É nesse ponto que muitas autoridades insistem. Elas dizem que Auschwitz deve encontrar formas de envolver os mais jovens (cerca de 850 mil alunos visitaram o lugar no ano passado), para que eles saiam sentindo o que o diretor chamou de "responsabilidade para com o presente".
Como isso pode ser alcançado se é que pode ainda não é revelado nas informações históricas transmitidas pela exibição e pelos guias. A própria ideia de que as pessoas consideram Auschwitz cada vez mais como história antiga, de que o lugar, com suas ruínas assombradas, pode já não falar por si só, mas precisa se tornar relevante para um novo século tudo isso reflete uma mudança mais ampla na educação e nos estudos sobre o Holocausto, além do peso sentido pelas autoridades de Auschwitz. "Auschwitz é um pilar da Europa pós-guerra e essencial para entender o presente", analisa Cywinski.
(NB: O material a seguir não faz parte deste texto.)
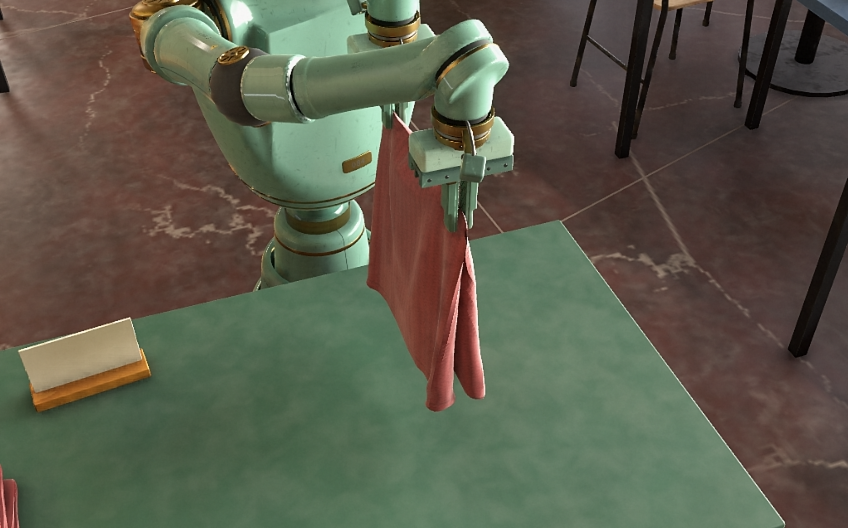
Local de esterilização será exposto
Um quartel usado para experimentos de esterilização, um dos poucos locais praticamente intocados desde a Segunda Guerra Mundial, poderá ser reaberto. Um novo centro de visitantes, substituindo o atual, bastante apertado, deverá ser construído para abrigar o grande número de visitantes. Haverá poucas engenhocas, diz Piotr Cywinski, diretor do Museu Auschwitz-Birkenau. "Poucas ou nenhuma tela touch-screen nas galerias principais, o que seria impraticável para grandes grupos. Nada deve ofuscar a evidência do local em si", afirma. "Quanto mais usarmos efeitos especiais, mais desviaremos a atenção da autenticidade do lugar."
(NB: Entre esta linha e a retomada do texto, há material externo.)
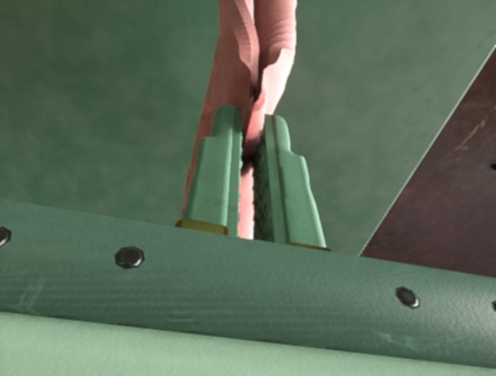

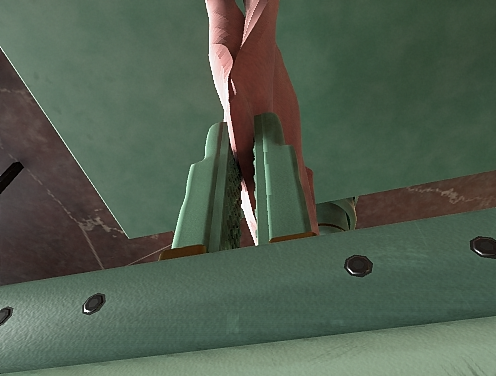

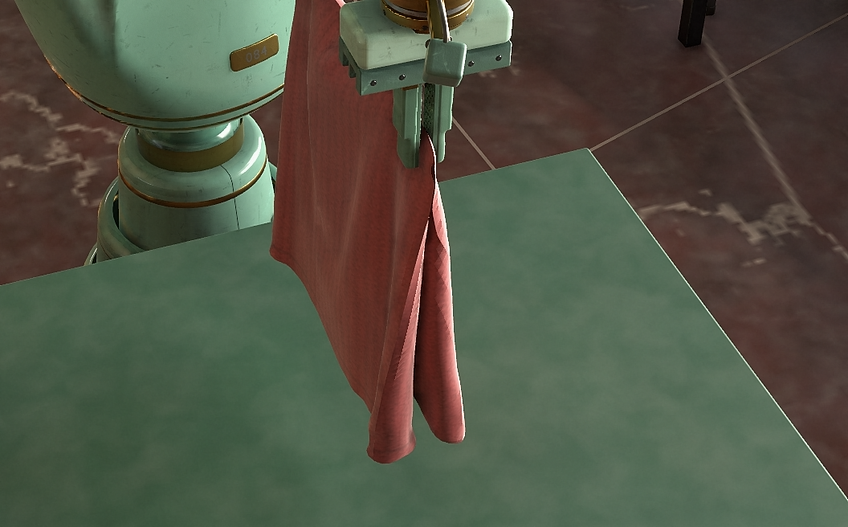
Todos ou quase todos os visitantes serão acompanhados por guias, que responderão a perguntas e controlarão o movimento dos grupos.
Uma explosão do turismo de massa, "turismo do sofrimento" e programas educacionais na Europa e em outros lugares, que enviam estudantes para fora, fez triplicar o número de visitantes a Auschwitz na última década. Cerca de 450 mil pessoas visitaram o local no ano 2000. No ano passado, o número foi 1,3 milhão de pessoas.
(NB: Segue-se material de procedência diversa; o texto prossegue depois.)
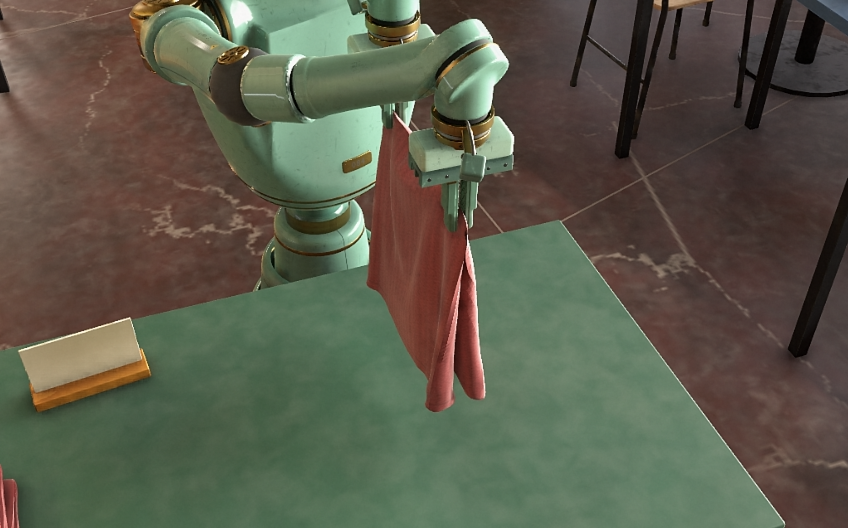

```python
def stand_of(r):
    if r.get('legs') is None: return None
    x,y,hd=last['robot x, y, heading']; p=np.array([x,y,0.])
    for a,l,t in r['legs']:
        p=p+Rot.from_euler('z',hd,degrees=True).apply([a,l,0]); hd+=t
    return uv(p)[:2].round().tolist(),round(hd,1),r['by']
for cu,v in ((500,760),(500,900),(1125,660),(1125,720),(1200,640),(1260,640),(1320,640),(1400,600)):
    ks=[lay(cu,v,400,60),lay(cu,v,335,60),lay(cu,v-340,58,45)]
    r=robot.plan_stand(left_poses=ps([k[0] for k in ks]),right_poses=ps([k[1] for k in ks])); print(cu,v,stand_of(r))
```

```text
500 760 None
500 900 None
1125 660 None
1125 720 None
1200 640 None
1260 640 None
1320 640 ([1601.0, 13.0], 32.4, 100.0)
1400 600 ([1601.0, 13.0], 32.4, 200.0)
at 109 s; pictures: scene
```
O aumento mais óbvio durante os meses de calor nas longas filas e ondas de visitantes entrando e saído dos estreitos quartéis, entrando em ônibus para ir a Auschwitz II, ou Birkenau, o amplo campo de extermínio que os nazistas construíram a alguns quilômetros dali limitou uma exposição de antiguidades concebida quando não havia um grande fluxo de pessoas. Hoje, agências de viagens da Cracóvia vendem passeios de um dia combinando Auschwitz à pitoresca mina de sal Wieliczka, com suas capelas, esculturas e candelabros esculpidos em rochas de sal.
"Temos de levar em consideração que cada vez mais pessoas apenas passam por aqui", diz Zajac. "Podemos não endossar esse tipo de turismo, mas não cobramos entrada. Isso é um cemitério. Não se cobra entrada para um cemitério."